Put simply, tomorrow’s successful learning enterprises will use e-knowledge to add value to learning activities, create new experiences for learners, enhance the efficiency of learning and content aggregation, and reduce the unit costs of learning content and interactivity.

As Van B. Weigel points out, e-learning uses the unique capability of the Internet to extend the reach (number of learners reached) and the richness (quality, depth, and scope) of learning.

Technology should enrich the experience of learning. e-Learning technologies may save some costs and add a measure of convenience, but if they do not deepen the learning experiences of students, they are not worth much.

Van B. Weigel, 2002

e-Learning will create a new range of learning experiences that will be fused with work, discovery, recreation, commerce, contemplation, and other activities. The new e-learning enterprise will develop (and require) new practices and standards for learning content, scalable models for learningware, and reinvention of traditional models for classroom and distance learning. The first wave of these reinventions is underway today.


Will e-learning change everything? No, not literally. Some of the patterns and cadences of traditional learning experiences will continue in some settings, although with greater efficiency and with some new experiences for traditional learners. But e-knowledge will enable truly new experiences in deploying and repurposing information and knowledge resources in learning, application, and enterprise decision making. It will also facilitate new kinds of interactivity through which personalized knowledge and insight can be shared and developed.

e-Learning will lose its identity
as a distinct, take-time-out-for-it activity. As it does, e-learning
and e-knowledge management infrastructures and activities will be more closely linked. Ultimately, they will be fused. All e-learning and e-knowledge management activities will become fast, fluid, flexible, and fused.

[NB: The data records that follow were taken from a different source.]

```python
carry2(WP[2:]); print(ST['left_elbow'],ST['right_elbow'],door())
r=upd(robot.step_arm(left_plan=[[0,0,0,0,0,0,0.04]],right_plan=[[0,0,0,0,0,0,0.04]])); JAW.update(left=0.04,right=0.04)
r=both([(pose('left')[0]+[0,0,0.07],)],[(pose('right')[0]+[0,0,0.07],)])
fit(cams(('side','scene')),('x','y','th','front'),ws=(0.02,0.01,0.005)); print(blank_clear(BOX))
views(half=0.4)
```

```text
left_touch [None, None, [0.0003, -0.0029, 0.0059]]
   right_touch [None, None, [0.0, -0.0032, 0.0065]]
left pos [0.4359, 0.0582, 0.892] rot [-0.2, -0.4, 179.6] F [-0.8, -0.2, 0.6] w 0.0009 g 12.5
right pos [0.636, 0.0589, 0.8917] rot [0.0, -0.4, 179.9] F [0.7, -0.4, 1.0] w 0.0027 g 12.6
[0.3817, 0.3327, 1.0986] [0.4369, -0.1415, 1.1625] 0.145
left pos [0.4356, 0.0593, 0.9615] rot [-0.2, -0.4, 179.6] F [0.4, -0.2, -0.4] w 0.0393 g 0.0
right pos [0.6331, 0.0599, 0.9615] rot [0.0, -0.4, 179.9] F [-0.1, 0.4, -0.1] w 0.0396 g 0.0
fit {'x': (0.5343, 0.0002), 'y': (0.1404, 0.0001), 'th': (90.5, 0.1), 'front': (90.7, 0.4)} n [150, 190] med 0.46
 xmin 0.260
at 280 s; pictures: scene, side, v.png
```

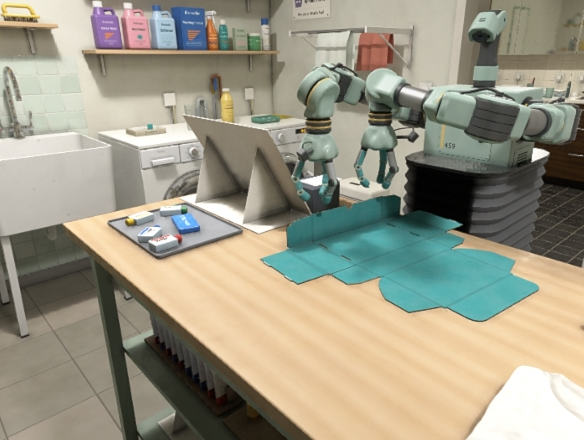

Changing the Elements of Learning. The imperatives of the Knowledge and Service Economy are changing all of the elements of learning. The core change in learning in the Knowledge and Service Economy is that learning is tied directly, immediately, and explicitly to the performance of individuals, teams, communities of practice, and the enterprise. Knowledge Age learning is driven by performance enhancement and immediate contribution to the organization’s bottom line. This is a profound change from the traditional vision of learning as a developer of human capital.